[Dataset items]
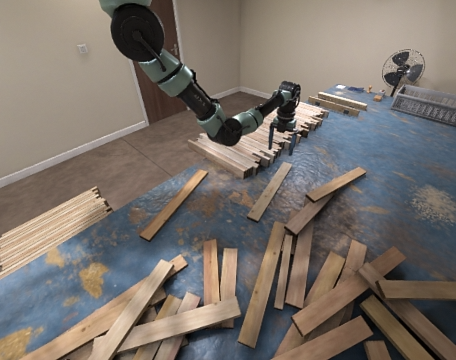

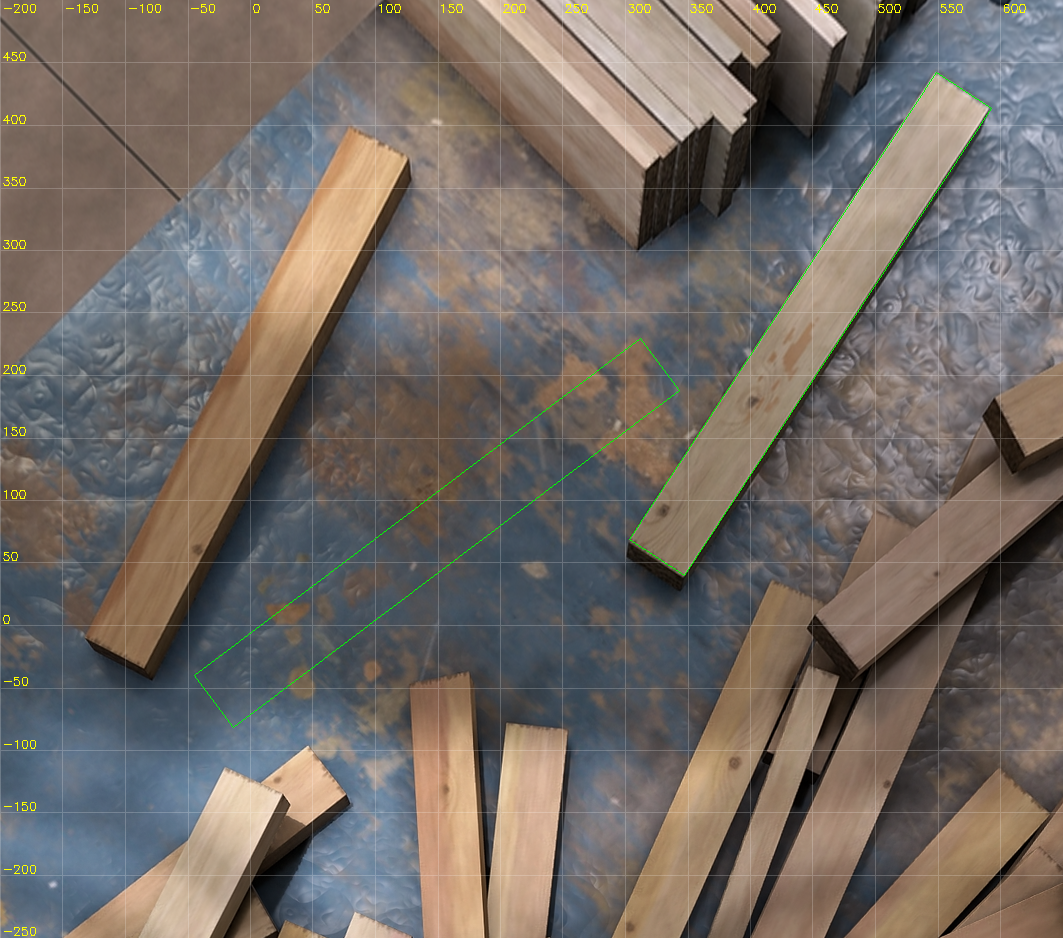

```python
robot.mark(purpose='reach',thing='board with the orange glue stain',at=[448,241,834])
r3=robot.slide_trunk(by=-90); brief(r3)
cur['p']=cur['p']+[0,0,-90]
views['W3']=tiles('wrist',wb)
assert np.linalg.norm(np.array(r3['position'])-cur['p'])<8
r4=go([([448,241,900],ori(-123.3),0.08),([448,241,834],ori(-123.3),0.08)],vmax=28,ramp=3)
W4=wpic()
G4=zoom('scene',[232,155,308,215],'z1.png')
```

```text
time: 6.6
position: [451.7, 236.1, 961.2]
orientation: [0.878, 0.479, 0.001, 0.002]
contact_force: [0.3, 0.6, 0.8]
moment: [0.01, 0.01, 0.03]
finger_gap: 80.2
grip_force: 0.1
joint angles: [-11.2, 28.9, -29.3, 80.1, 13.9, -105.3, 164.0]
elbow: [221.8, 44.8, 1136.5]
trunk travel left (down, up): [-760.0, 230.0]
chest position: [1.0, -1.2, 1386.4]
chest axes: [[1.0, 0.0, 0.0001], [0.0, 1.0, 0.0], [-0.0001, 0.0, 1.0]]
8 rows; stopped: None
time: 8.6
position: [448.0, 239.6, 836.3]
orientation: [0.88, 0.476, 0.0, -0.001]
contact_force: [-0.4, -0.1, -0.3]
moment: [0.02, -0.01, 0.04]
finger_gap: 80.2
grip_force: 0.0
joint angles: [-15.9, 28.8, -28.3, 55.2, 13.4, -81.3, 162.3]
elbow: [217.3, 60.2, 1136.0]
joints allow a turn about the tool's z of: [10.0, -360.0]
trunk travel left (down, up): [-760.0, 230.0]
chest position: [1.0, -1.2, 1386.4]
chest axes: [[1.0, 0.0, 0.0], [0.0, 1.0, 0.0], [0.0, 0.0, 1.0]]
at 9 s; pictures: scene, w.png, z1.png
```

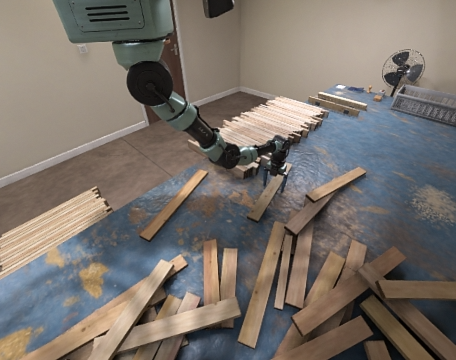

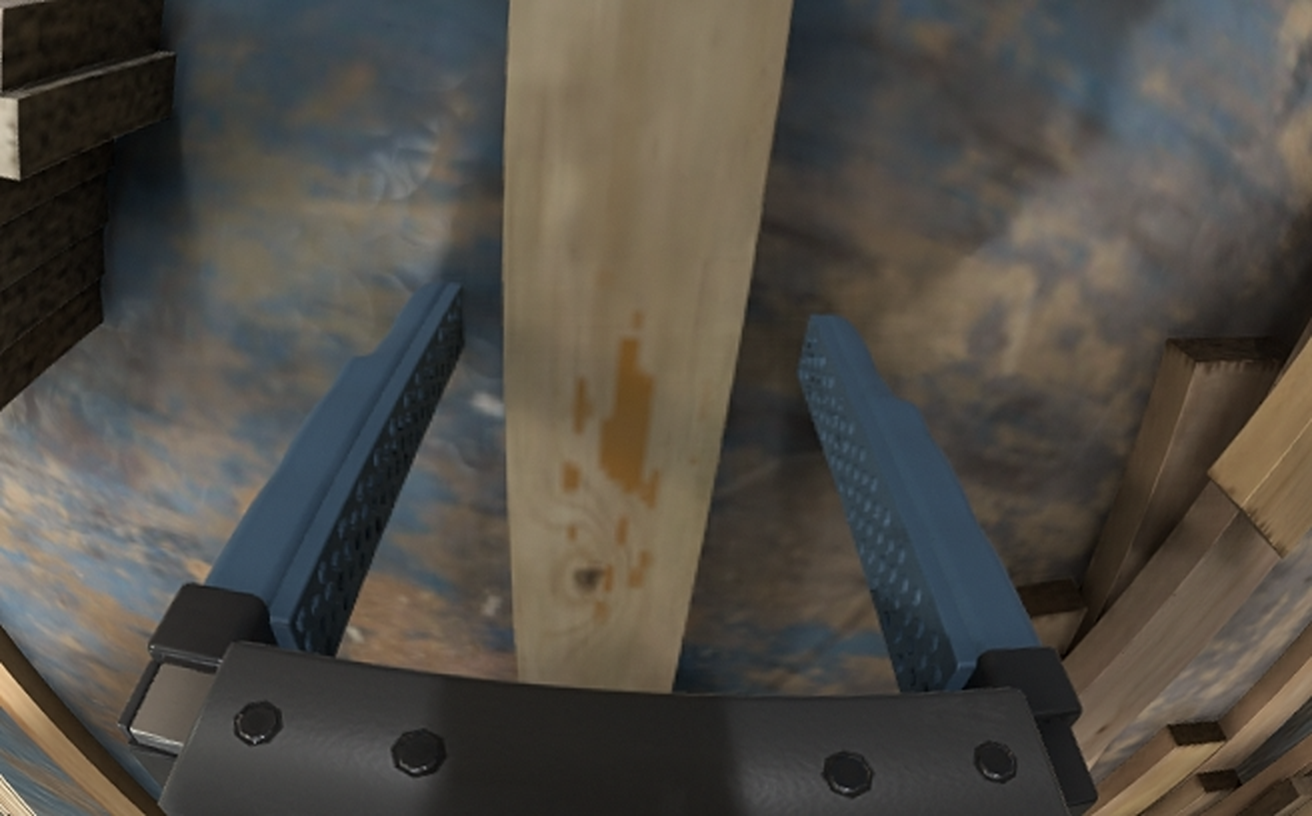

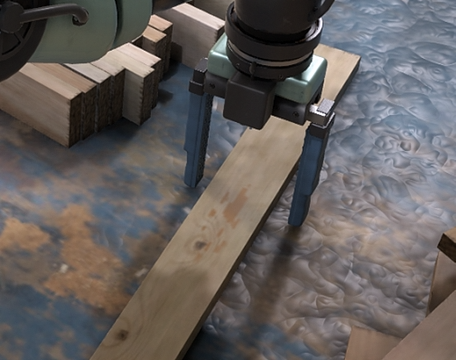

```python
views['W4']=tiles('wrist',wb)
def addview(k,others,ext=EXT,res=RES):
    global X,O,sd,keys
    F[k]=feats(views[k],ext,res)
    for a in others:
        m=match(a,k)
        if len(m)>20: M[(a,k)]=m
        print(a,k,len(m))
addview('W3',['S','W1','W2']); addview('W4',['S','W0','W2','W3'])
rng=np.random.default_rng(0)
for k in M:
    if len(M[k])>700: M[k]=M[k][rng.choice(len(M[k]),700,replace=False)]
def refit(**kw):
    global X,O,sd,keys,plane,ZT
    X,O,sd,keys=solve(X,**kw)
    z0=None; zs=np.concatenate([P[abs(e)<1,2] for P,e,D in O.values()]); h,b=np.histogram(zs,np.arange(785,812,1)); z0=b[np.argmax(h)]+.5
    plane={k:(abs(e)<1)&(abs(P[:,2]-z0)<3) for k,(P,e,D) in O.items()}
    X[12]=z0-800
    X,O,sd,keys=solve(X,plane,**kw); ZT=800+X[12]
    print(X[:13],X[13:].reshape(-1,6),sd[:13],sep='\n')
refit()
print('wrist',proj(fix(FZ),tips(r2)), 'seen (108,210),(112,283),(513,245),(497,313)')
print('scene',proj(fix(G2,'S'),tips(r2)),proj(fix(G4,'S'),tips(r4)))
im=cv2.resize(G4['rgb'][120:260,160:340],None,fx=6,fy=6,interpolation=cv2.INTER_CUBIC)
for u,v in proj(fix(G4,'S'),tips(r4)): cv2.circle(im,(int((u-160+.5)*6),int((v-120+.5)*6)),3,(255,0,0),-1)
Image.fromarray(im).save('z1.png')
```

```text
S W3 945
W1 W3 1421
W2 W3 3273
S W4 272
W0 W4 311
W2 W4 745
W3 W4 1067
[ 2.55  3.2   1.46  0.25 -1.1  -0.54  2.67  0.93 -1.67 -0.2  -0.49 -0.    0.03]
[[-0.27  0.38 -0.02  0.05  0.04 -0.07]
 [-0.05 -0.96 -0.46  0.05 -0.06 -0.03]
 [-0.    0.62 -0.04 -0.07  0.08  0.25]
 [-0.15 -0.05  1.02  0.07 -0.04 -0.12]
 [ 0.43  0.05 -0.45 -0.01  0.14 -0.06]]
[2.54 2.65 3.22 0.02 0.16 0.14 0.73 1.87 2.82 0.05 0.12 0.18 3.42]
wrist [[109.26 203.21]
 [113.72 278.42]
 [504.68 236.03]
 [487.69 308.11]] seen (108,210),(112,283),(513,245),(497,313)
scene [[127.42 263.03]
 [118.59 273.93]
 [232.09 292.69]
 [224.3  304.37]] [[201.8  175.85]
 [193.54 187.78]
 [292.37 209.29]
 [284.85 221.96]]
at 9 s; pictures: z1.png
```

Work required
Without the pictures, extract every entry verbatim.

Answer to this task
```python
robot.mark(purpose='reach',thing='board with the orange glue stain',at=[448,241,834])
r3=robot.slide_trunk(by=-90); brief(r3)
cur['p']=cur['p']+[0,0,-90]
views['W3']=tiles('wrist',wb)
assert np.linalg.norm(np.array(r3['position'])-cur['p'])<8
r4=go([([448,241,900],ori(-123.3),0.08),([448,241,834],ori(-123.3),0.08)],vmax=28,ramp=3)
W4=wpic()
G4=zoom('scene',[232,155,308,215],'z1.png')
```

```text
time: 6.6
position: [451.7, 236.1, 961.2]
orientation: [0.878, 0.479, 0.001, 0.002]
contact_force: [0.3, 0.6, 0.8]
moment: [0.01, 0.01, 0.03]
finger_gap: 80.2
grip_force: 0.1
joint angles: [-11.2, 28.9, -29.3, 80.1, 13.9, -105.3, 164.0]
elbow: [221.8, 44.8, 1136.5]
trunk travel left (down, up): [-760.0, 230.0]
chest position: [1.0, -1.2, 1386.4]
chest axes: [[1.0, 0.0, 0.0001], [0.0, 1.0, 0.0], [-0.0001, 0.0, 1.0]]
8 rows; stopped: None
time: 8.6
position: [448.0, 239.6, 836.3]
orientation: [0.88, 0.476, 0.0, -0.001]
contact_force: [-0.4, -0.1, -0.3]
moment: [0.02, -0.01, 0.04]
finger_gap: 80.2
grip_force: 0.0
joint angles: [-15.9, 28.8, -28.3, 55.2, 13.4, -81.3, 162.3]
elbow: [217.3, 60.2, 1136.0]
joints allow a turn about the tool's z of: [10.0, -360.0]
trunk travel left (down, up): [-760.0, 230.0]
chest position: [1.0, -1.2, 1386.4]
chest axes: [[1.0, 0.0, 0.0], [0.0, 1.0, 0.0], [0.0, 0.0, 1.0]]
at 9 s; pictures: scene, w.png, z1.png
```




```python
views['W4']=tiles('wrist',wb)
def addview(k,others,ext=EXT,res=RES):
    global X,O,sd,keys
    F[k]=feats(views[k],ext,res)
    for a in others:
        m=match(a,k)
        if len(m)>20: M[(a,k)]=m
        print(a,k,len(m))
addview('W3',['S','W1','W2']); addview('W4',['S','W0','W2','W3'])
rng=np.random.default_rng(0)
for k in M:
    if len(M[k])>700: M[k]=M[k][rng.choice(len(M[k]),700,replace=False)]
def refit(**kw):
    global X,O,sd,keys,plane,ZT
    X,O,sd,keys=solve(X,**kw)
    z0=None; zs=np.concatenate([P[abs(e)<1,2] for P,e,D in O.values()]); h,b=np.histogram(zs,np.arange(785,812,1)); z0=b[np.argmax(h)]+.5
    plane={k:(abs(e)<1)&(abs(P[:,2]-z0)<3) for k,(P,e,D) in O.items()}
    X[12]=z0-800
    X,O,sd,keys=solve(X,plane,**kw); ZT=800+X[12]
    print(X[:13],X[13:].reshape(-1,6),sd[:13],sep='\n')
refit()
print('wrist',proj(fix(FZ),tips(r2)), 'seen (108,210),(112,283),(513,245),(497,313)')
print('scene',proj(fix(G2,'S'),tips(r2)),proj(fix(G4,'S'),tips(r4)))
im=cv2.resize(G4['rgb'][120:260,160:340],None,fx=6,fy=6,interpolation=cv2.INTER_CUBIC)
for u,v in proj(fix(G4,'S'),tips(r4)): cv2.circle(im,(int((u-160+.5)*6),int((v-120+.5)*6)),3,(255,0,0),-1)
Image.fromarray(im).save('z1.png')
```

```text
S W3 945
W1 W3 1421
W2 W3 3273
S W4 272
W0 W4 311
W2 W4 745
W3 W4 1067
[ 2.55  3.2   1.46  0.25 -1.1  -0.54  2.67  0.93 -1.67 -0.2  -0.49 -0.    0.03]
[[-0.27  0.38 -0.02  0.05  0.04 -0.07]
 [-0.05 -0.96 -0.46  0.05 -0.06 -0.03]
 [-0.    0.62 -0.04 -0.07  0.08  0.25]
 [-0.15 -0.05  1.02  0.07 -0.04 -0.12]
 [ 0.43  0.05 -0.45 -0.01  0.14 -0.06]]
[2.54 2.65 3.22 0.02 0.16 0.14 0.73 1.87 2.82 0.05 0.12 0.18 3.42]
wrist [[109.26 203.21]
 [113.72 278.42]
 [504.68 236.03]
 [487.69 308.11]] seen (108,210),(112,283),(513,245),(497,313)
scene [[127.42 263.03]
 [118.59 273.93]
 [232.09 292.69]
 [224.3  304.37]] [[201.8  175.85]
 [193.54 187.78]
 [292.37 209.29]
 [284.85 221.96]]
at 9 s; pictures: z1.png
```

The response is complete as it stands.